東北電力、東通原発の不正記録問題で改善措置19項目を規制庁に提出
要約
侵入感知センサーの性能試験や点検で未実施の工程を実施済みと記録していた問題を受け、約8カ月の原因分析を経て再発防止策をまとめた。石山社長ら6人は報酬の一部を自主返上する。
19項目の改善措置を策定
東北電力は2026年2月18日、東通原子力発電所(青森県東通村)における不正記録問題について、改善措置報告書を原子力規制庁に提出した。外部からの侵入を感知するセンサーの性能試験・点検で、原子力規制委員会などが求める工程を実施していなかったにもかかわらず実施済みとして記録を作成していた問題を受けたもので、再発防止に向けた19項目の改善措置を策定した。

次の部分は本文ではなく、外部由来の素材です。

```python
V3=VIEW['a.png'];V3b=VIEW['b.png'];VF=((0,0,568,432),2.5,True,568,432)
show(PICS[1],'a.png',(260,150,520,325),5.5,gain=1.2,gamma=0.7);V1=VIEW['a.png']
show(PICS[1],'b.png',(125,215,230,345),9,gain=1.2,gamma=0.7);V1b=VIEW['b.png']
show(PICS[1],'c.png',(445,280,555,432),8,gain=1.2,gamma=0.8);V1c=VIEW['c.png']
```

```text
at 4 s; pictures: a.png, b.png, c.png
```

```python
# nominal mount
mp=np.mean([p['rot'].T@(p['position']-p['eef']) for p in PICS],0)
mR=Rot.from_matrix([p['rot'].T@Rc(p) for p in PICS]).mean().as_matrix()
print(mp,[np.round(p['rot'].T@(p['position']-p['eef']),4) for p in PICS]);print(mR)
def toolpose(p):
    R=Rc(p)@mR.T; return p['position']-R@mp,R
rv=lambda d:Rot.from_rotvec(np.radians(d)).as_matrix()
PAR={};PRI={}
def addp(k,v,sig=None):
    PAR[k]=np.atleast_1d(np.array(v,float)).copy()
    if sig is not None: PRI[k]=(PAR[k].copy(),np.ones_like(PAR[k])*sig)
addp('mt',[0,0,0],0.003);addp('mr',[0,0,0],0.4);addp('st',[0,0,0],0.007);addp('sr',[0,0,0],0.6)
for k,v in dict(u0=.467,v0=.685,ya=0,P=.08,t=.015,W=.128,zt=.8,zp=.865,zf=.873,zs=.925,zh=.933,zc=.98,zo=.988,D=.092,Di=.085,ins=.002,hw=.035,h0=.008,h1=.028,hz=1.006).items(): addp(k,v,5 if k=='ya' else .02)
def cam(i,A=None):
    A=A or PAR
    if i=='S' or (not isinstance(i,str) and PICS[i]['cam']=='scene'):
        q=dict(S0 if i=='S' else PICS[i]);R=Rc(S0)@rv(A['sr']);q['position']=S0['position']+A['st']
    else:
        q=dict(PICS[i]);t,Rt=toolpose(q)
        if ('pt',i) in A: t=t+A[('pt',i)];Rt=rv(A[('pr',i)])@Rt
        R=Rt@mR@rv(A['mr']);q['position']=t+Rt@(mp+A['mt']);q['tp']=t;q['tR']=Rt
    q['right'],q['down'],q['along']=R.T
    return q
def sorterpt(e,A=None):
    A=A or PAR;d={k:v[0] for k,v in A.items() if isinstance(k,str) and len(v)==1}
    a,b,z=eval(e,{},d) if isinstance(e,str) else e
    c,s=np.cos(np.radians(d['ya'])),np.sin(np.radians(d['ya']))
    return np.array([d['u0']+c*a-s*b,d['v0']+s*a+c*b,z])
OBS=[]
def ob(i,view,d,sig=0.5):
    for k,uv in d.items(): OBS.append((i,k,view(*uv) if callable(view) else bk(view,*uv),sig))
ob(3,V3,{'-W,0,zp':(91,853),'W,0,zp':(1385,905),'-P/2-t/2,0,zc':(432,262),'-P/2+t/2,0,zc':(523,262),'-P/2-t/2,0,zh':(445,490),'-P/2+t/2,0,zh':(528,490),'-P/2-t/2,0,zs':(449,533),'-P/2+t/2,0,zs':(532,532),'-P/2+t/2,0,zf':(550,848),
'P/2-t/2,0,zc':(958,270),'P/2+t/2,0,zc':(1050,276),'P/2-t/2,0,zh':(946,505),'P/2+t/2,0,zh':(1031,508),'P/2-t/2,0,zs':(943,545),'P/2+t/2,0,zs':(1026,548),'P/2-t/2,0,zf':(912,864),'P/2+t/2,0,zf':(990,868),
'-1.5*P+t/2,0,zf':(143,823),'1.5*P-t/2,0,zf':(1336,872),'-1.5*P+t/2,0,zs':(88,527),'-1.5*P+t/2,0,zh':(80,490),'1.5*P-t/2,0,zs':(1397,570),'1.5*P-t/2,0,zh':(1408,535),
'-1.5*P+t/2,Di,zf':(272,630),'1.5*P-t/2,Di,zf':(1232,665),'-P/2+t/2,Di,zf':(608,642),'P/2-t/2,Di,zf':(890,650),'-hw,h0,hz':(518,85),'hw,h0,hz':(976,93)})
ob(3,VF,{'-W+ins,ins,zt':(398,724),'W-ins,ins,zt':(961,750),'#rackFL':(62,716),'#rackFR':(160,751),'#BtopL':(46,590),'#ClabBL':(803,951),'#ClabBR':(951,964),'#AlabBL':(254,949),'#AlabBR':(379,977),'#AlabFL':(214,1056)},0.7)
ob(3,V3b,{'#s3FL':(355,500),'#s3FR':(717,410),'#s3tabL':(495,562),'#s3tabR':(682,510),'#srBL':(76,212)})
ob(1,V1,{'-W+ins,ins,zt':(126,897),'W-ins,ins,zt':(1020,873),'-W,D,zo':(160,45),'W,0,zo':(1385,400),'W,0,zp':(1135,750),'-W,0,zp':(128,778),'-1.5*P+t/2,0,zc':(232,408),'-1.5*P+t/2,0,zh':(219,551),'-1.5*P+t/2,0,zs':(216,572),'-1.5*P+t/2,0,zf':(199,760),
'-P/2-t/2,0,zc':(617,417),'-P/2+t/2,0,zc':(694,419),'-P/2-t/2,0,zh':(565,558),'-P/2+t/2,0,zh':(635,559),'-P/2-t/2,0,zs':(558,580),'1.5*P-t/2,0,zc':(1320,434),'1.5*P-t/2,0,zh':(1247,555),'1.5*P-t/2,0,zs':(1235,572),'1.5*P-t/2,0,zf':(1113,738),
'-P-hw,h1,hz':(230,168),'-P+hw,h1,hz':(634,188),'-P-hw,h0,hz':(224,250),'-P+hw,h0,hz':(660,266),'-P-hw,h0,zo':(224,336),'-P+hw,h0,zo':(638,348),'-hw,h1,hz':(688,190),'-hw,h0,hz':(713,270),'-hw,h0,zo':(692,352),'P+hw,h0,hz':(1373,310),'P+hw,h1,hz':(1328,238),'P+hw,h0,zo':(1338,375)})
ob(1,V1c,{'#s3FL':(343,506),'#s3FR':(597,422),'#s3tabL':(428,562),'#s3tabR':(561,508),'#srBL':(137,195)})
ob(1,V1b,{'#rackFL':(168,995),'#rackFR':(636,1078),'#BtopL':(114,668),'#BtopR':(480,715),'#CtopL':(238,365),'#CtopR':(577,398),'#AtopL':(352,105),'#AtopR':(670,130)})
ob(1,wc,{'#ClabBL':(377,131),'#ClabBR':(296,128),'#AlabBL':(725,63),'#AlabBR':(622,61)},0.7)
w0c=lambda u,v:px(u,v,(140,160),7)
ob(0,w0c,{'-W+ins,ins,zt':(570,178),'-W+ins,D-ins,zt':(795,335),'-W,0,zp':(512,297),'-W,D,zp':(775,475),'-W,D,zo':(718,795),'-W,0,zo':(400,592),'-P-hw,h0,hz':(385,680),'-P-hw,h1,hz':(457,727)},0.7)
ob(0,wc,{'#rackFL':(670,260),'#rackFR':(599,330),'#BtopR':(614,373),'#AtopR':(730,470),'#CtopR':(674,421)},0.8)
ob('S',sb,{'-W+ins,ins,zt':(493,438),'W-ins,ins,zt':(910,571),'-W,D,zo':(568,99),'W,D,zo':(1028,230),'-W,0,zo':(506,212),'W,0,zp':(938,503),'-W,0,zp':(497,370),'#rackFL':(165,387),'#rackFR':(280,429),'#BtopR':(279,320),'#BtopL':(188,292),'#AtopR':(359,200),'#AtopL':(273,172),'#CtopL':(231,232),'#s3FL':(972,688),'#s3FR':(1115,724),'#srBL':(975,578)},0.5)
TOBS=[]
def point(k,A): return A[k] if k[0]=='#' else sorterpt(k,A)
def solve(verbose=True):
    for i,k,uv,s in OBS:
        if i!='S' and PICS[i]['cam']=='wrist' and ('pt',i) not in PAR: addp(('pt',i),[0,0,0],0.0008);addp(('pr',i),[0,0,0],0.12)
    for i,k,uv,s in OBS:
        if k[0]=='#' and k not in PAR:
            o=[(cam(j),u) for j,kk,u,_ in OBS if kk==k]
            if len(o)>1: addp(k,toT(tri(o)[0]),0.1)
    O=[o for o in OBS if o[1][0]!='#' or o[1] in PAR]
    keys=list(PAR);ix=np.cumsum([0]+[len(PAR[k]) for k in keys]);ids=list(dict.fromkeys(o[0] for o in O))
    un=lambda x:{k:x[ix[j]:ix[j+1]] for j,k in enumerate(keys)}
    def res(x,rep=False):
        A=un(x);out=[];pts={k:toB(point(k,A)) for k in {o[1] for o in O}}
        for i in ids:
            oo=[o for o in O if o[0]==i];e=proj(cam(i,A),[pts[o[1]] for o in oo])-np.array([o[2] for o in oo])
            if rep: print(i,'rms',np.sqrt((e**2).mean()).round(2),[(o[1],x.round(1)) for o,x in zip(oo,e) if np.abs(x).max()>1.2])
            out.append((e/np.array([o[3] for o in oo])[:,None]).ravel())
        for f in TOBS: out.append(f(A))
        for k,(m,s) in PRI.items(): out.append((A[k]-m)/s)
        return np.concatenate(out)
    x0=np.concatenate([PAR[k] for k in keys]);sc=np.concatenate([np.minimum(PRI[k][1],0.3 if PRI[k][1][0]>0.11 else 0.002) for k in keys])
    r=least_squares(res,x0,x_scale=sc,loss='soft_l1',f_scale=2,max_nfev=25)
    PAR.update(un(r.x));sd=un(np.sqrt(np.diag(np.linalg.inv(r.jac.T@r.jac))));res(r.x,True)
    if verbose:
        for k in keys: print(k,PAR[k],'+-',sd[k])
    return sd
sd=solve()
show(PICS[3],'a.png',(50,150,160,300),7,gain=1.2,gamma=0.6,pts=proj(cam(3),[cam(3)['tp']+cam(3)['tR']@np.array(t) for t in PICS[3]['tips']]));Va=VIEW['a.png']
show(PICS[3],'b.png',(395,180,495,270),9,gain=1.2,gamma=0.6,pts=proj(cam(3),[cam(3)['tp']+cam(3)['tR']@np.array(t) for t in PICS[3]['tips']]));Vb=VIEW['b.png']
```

具体的な改善措置としては、原子力分野に携わる人員の増員や、経営陣と発電所員の対話の場の設置などが盛り込まれた。同社は2025年6月から2026年2月にかけて約8カ月間、経営陣を含む社員へのインタビューや事実関係の整理を実施し、不適切事案の原因を分析した上で今回の措置を取りまとめた。
社長ら6人が報酬自主返上
東北電力は同日、石山一弘社長や樋口康二郎会長ら6人が月額報酬の20%を2カ月間自主返上することも発表した。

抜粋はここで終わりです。